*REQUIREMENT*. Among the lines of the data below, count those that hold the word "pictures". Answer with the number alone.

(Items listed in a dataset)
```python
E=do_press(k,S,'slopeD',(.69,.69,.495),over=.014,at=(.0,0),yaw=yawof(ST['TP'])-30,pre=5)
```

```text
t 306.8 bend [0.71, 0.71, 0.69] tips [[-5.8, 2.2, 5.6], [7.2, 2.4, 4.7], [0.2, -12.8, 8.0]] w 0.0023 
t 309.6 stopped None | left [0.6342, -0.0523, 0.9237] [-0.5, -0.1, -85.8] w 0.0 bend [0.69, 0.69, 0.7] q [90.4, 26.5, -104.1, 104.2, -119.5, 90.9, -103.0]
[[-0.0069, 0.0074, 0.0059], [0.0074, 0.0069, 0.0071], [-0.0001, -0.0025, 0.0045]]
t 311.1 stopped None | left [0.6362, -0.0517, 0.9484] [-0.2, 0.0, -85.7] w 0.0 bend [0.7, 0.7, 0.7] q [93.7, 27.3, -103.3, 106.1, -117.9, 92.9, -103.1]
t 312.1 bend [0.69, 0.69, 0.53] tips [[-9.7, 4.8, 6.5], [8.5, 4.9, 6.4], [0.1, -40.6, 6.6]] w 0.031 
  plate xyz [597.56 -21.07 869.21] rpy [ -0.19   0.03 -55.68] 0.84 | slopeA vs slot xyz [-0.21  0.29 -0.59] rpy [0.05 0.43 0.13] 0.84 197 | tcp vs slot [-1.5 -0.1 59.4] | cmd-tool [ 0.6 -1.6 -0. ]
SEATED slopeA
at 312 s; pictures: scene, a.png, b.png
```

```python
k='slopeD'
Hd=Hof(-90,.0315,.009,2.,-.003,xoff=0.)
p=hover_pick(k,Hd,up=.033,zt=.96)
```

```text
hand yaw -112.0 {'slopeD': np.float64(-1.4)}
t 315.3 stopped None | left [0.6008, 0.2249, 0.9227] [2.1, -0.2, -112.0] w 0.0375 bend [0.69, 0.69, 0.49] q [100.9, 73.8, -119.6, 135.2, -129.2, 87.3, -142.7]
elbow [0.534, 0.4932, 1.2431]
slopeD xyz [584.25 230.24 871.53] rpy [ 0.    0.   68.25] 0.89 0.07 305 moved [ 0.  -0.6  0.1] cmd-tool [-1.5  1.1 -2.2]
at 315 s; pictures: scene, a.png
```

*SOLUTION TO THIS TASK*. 2